City Councilman Anthony Higgs, who Blake-King ran against for City Council in 2011, Phil Taillon, executive director of the city's Department of Planning and Development, and attorney Nicole Bennett also are named as defendants in the lawsuit.

Blake-King argues in the complaint filed Monday in federal court that the defendants conspired to fire her from her leadership role at UNI in retaliation for her running for office.

McDermott said Monday what Blake-King is alleging in the suit is "completely untrue." He said over the course of a couple years Blake-King was found to be an "unsatisfactory" leader of the agency.

"Repeatedly she was warned and counseled," McDermott said, "and what she is alleging is completely untrue.

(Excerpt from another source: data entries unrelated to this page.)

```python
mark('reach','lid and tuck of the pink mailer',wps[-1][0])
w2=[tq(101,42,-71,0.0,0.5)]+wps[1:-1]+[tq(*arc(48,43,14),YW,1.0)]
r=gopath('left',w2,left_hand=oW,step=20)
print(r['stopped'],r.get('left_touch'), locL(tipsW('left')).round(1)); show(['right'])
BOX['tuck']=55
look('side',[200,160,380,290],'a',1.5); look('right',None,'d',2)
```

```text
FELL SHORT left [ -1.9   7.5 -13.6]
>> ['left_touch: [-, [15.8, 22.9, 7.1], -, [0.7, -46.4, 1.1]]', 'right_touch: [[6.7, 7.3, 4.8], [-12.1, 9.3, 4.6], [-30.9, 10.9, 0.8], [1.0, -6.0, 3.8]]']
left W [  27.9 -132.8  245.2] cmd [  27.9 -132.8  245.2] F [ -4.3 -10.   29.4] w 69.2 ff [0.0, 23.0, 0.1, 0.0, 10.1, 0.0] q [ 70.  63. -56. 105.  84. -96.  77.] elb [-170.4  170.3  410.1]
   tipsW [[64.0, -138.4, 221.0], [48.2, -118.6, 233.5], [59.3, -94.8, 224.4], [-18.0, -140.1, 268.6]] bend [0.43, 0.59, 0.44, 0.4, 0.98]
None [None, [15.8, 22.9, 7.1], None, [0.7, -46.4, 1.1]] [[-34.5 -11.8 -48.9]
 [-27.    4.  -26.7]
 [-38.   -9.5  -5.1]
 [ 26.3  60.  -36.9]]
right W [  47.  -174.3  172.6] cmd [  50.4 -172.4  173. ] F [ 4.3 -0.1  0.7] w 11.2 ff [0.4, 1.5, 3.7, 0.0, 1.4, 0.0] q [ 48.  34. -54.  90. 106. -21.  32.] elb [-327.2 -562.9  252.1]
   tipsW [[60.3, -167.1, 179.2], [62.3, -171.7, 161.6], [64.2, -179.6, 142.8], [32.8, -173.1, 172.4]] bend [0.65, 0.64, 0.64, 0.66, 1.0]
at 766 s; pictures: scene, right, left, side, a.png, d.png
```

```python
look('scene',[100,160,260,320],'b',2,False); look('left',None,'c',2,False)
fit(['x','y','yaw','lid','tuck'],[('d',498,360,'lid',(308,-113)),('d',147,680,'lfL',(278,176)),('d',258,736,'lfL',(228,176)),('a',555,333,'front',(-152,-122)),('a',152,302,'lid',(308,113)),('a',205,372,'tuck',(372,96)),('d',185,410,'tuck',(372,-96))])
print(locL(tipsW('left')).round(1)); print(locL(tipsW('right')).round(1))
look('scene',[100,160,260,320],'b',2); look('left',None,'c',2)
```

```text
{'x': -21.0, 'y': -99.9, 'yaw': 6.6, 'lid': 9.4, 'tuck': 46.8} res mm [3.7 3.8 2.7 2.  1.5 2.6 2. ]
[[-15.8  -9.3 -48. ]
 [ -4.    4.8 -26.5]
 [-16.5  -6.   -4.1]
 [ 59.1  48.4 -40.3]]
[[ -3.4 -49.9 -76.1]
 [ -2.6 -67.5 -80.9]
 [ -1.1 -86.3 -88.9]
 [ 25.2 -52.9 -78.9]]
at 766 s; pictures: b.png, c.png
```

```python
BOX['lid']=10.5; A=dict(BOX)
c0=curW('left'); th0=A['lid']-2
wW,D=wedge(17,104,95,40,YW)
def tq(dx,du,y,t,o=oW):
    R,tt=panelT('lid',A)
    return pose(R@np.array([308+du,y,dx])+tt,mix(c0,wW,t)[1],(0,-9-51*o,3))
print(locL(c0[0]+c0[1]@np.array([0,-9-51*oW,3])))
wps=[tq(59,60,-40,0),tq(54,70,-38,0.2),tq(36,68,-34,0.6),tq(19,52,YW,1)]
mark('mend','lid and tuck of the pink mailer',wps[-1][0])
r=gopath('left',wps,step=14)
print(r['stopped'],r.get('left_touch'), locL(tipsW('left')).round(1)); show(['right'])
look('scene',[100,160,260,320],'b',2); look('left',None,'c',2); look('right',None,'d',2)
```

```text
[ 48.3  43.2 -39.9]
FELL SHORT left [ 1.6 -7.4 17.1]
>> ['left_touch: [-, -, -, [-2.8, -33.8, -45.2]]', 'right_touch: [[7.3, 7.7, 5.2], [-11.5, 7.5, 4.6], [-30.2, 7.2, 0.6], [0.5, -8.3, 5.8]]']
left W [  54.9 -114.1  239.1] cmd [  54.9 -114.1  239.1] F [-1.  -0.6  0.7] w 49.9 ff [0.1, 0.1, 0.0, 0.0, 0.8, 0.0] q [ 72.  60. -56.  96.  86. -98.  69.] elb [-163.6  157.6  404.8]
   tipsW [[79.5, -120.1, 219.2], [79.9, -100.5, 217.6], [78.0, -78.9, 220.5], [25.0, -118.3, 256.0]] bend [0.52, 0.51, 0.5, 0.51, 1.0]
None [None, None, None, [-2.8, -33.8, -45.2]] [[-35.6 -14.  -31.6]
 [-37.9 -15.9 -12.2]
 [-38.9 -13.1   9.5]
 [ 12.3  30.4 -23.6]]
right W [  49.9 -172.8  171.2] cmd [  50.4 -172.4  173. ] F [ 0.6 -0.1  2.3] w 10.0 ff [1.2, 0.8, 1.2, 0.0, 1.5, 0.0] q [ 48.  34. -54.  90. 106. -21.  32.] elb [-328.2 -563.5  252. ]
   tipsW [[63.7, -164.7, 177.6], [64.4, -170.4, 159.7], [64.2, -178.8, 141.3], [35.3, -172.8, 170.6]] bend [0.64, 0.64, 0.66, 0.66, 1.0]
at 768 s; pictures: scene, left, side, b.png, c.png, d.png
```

We're going to do what we can to defend the city and UNI, Inc."

Blake-King was fired from the position in 2011, and at the time, Taillon told The Times her firing wasn't related to her candidacy for office.

The complaint alleges McDermott was angry at Blake-King for deciding to run for City Council against Higgs, who he was reportedly supporting for the office.

According to the complaint, McDermott wanted Blake-King's help with his re-election bid for mayor and worried “by running for City Council she would not be able to adequately help and support his campaign.”

Blake-King also argues that Taillon, who served as president of UNI's Board of Directors, was concerned the nonprofit's funding could be jeopardized if she declared a political party.

According to the complaint, UNI received $100,000 per year from Taillon's department, along with discretionary gaming money in the range of $98,000 to $160,000 per year to support the creation of affordable housing in the city.

The complaint states Blake-King was fired after a “special meeting' of UNI's Board of Directors where she alleges Taillon “berated” her character and work performance.

At the closed meeting, the complaint contends Bennett advised the board that Blake-King running for office while serving as UNI's director violated a federal act that bars certain employees from taking part in partisan politics.

Before her firing, Higgs also had sent Blake-King a letter through the City Council questioning the legality of her running for office while being employed at UNI, the complaint states.

Blake-King is requesting the wages and benefits she would have received if she wasn't fired from UNI through the lawsuit.